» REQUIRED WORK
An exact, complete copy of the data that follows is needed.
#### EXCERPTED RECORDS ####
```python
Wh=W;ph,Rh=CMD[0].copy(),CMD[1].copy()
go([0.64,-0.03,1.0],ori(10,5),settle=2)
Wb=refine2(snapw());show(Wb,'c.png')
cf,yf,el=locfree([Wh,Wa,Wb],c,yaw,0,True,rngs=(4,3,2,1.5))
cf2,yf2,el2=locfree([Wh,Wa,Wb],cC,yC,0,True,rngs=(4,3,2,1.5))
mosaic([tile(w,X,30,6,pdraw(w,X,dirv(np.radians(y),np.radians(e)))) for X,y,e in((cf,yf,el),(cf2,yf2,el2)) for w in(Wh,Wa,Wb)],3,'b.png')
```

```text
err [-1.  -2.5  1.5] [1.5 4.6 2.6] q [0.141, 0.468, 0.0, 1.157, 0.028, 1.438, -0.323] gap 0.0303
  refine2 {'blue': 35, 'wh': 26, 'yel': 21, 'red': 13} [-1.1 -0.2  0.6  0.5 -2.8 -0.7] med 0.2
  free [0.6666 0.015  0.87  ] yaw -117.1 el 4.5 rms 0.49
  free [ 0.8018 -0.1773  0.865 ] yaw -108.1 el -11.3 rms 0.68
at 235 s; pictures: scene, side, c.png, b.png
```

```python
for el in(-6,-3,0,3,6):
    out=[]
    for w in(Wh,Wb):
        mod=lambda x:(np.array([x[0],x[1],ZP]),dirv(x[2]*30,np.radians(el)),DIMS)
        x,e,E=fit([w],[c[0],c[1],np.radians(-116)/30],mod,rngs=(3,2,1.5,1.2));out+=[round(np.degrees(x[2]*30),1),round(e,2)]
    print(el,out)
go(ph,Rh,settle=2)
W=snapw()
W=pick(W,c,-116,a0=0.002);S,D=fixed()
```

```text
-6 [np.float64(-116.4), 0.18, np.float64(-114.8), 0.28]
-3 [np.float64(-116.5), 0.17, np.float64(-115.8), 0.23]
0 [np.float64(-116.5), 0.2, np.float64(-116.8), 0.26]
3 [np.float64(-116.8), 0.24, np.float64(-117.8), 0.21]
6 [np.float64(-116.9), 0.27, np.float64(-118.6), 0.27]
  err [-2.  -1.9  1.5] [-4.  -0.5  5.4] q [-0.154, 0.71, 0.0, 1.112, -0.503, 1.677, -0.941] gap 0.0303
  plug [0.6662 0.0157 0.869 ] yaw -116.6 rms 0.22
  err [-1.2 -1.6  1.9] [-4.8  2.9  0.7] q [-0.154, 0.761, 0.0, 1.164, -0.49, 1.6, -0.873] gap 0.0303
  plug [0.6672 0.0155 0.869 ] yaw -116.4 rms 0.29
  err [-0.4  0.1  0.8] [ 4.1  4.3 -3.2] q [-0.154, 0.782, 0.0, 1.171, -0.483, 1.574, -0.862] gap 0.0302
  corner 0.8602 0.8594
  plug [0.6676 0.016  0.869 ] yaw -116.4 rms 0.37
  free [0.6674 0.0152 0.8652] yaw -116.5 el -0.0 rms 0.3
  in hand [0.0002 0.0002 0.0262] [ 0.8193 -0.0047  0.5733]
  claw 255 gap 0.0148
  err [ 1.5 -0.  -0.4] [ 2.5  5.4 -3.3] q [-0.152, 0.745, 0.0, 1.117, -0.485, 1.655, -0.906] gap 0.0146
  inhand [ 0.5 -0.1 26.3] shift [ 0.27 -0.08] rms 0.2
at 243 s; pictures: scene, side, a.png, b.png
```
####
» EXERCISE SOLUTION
```python
Wh=W;ph,Rh=CMD[0].copy(),CMD[1].copy()
go([0.64,-0.03,1.0],ori(10,5),settle=2)
Wb=refine2(snapw());show(Wb,'c.png')
cf,yf,el=locfree([Wh,Wa,Wb],c,yaw,0,True,rngs=(4,3,2,1.5))
cf2,yf2,el2=locfree([Wh,Wa,Wb],cC,yC,0,True,rngs=(4,3,2,1.5))
mosaic([tile(w,X,30,6,pdraw(w,X,dirv(np.radians(y),np.radians(e)))) for X,y,e in((cf,yf,el),(cf2,yf2,el2)) for w in(Wh,Wa,Wb)],3,'b.png')
```

```text
err [-1.  -2.5  1.5] [1.5 4.6 2.6] q [0.141, 0.468, 0.0, 1.157, 0.028, 1.438, -0.323] gap 0.0303
  refine2 {'blue': 35, 'wh': 26, 'yel': 21, 'red': 13} [-1.1 -0.2  0.6  0.5 -2.8 -0.7] med 0.2
  free [0.6666 0.015  0.87  ] yaw -117.1 el 4.5 rms 0.49
  free [ 0.8018 -0.1773  0.865 ] yaw -108.1 el -11.3 rms 0.68
at 235 s; pictures: scene, side, c.png, b.png
```

```python
for el in(-6,-3,0,3,6):
    out=[]
    for w in(Wh,Wb):
        mod=lambda x:(np.array([x[0],x[1],ZP]),dirv(x[2]*30,np.radians(el)),DIMS)
        x,e,E=fit([w],[c[0],c[1],np.radians(-116)/30],mod,rngs=(3,2,1.5,1.2));out+=[round(np.degrees(x[2]*30),1),round(e,2)]
    print(el,out)
go(ph,Rh,settle=2)
W=snapw()
W=pick(W,c,-116,a0=0.002);S,D=fixed()
```

```text
-6 [np.float64(-116.4), 0.18, np.float64(-114.8), 0.28]
-3 [np.float64(-116.5), 0.17, np.float64(-115.8), 0.23]
0 [np.float64(-116.5), 0.2, np.float64(-116.8), 0.26]
3 [np.float64(-116.8), 0.24, np.float64(-117.8), 0.21]
6 [np.float64(-116.9), 0.27, np.float64(-118.6), 0.27]
  err [-2.  -1.9  1.5] [-4.  -0.5  5.4] q [-0.154, 0.71, 0.0, 1.112, -0.503, 1.677, -0.941] gap 0.0303
  plug [0.6662 0.0157 0.869 ] yaw -116.6 rms 0.22
  err [-1.2 -1.6  1.9] [-4.8  2.9  0.7] q [-0.154, 0.761, 0.0, 1.164, -0.49, 1.6, -0.873] gap 0.0303
  plug [0.6672 0.0155 0.869 ] yaw -116.4 rms 0.29
  err [-0.4  0.1  0.8] [ 4.1  4.3 -3.2] q [-0.154, 0.782, 0.0, 1.171, -0.483, 1.574, -0.862] gap 0.0302
  corner 0.8602 0.8594
  plug [0.6676 0.016  0.869 ] yaw -116.4 rms 0.37
  free [0.6674 0.0152 0.8652] yaw -116.5 el -0.0 rms 0.3
  in hand [0.0002 0.0002 0.0262] [ 0.8193 -0.0047  0.5733]
  claw 255 gap 0.0148
  err [ 1.5 -0.  -0.4] [ 2.5  5.4 -3.3] q [-0.152, 0.745, 0.0, 1.117, -0.485, 1.655, -0.906] gap 0.0146
  inhand [ 0.5 -0.1 26.3] shift [ 0.27 -0.08] rms 0.2
at 243 s; pictures: scene, side, a.png, b.png
```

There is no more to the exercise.